Bob Mackin
The B.C. Ministry of Health waited three days to notify the public about B.C.’s first monkeypox case last year.
Email released under freedom of information, after more than a year-long delay, included a message at 5:23 p.m. on June 3, 2022 from deputy provincial health officer Dr. Reka Gustafson to provincial health officer Dr. Bonnie Henry and Vancouver Coastal Health chief medical officer Dr. Patty Daly.
“Please find attached a draft information bulletin that we thought we would send out on Monday,” Gustafson wrote.
The headline said “first monkeypox case detected in B.C.”
The previous day, June 2, 2022, a medical microbiologist at the B.C. Centre for Disease Control (BCCDC) forwarded an email from a doctor titled “monkeypox suspected case.”
Dr. Victor Leung said the patient’s symptoms included fever, chills, tinnitus, dizziness, night sweats and a sore throat. The 54-year-old Vancouverite, who had visited Montreal, had been notified at 2 a.m. by one of his sexual contacts that he had tested positive.
The email said the patient was isolating at home after Leung, two registered nurses and one phlebotomist had seen him. Leung reported that they took various nasal, oral, urine and blood samples from the man while following strict contact/droplet/airborne personal protective equipment protocol.
BCCDC epidemiologist Dr. Danuta Skowronski was concerned that the patient’s personal information may have been compromised because of email shared with the Ministry of Health. “I suggest everyone now delete the messages containing this information, unless required,” Skowronski wrote.
“The .gov email addresses are indeed behind the firewall now so that is no longer an issue,” Henry responded. “But of course a reminder to treat confidential information carefully is always good.”
Christine Hogan, the BCCDC medical microbiologist, provided an update before 6 p.m., with a caution that BCCDC testing was “unvalidated and preliminary given have not previously had positive cases.”
Then, just over a half-hour later, she called the initial results “compelling.”
“Seven of the eight tested samples are positive for monkeypox. Interestingly, we also received notice that the patient has in the meantime developed vesicular lesions (or fluid-filled blisters),” Hogan wrote.
On the morning of June 3, 2022, Ministry of Health communications director Clay Suddaby asked Henry if she had been advised of the confirmed case and told her that the Provincial Health Services Authority was working on an information note. Henry confirmed she had been in touch with Minister Adrian Dix about the situation.
“Not yet officially confirmed as that requires testing at [the national microbiology laboratory],” Henry said. “But yes I know the details and am happy to talk to it if needed. I expect we won’t get confirmation until next week. I have updated the Minister as well.”
“If it’s not yet fully confirmed then I don’t think we need to make a statement or do media unless approached,” Suddaby wrote.
The approach happened June 6 at 7:14 a.m., when a CBC reporter emailed government communications asking about the first case. That unleashed a flurry of activity involving multiple officials from BCCDC, the Ministry and Government Communications and Public Engagement before they issued the news release that Gustafson had drafted three days earlier.

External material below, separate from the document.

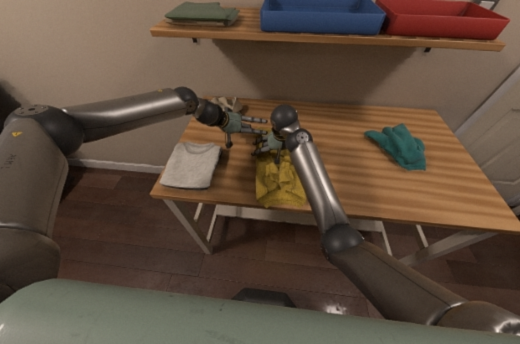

Confirmation was still pending from the national microbiology lab, but the key messages list said the risk to the public was very low and the disease was spread “through contact with sores and items with the virus on them. It can also spread through respiratory droplets during prolonged close contact.”
According to the BCCDC website, there have been 199 confirmed cases of monkeypox in B.C., 159 of them in the Vancouver Coastal Health region. The 2022 outbreak was declared over Jan. 9, 2023 and most cases stemmed from close, intimate contact during sex. A vaccine, called Imvamune, is available to close contacts and those at highest risk.
It is not the first time that the Ministry of Health has delayed telling the public about a spreading disease. On Christmas Day in 2021, the BCCDC lab confirmed the U.K. variant of COVID-19 had been detected in B.C., but the announcement was not made until the day after Boxing Day.
In the 2007 final report of Ontario’s SARS Commission, Judge Archie Campbell recommended public health officials adopt the precautionary principle, to prevent potentially fatal delays.
“The importance of the precautionary principle that reasonable efforts to reduce risk need not await scientific proof was demonstrated over and over during SARS,” said the report.
B.C.’s Freedom of Information and Protection of Privacy Act contains a public interest override clause, that requires a public body to disclose to the public information, without delay, about the risk of significant harm to the health or safety of the public.
A reporter paid the $10 application fee on June 7, 2022, seeking documents about the spread of monkeypox to B.C. The file was finally disclosed last week, after a complaint to the Office of the Information and Privacy Commissioner. The FOI law contains no penalty for a public body that disobeys disclosure deadlines.
In the most-recent thee-year report card on timeliness of FOI disclosures, Information and Privacy Commissioner Michael McEvoy reported in September 2020 that the Ministry of Health was one of the worst performers. Its on-time score fell from 74 to 55 since 2017 and average processing times increased from 51 business days to 65. The Ministry of Health boasts the government’s biggest budget at $28.67 billion this year.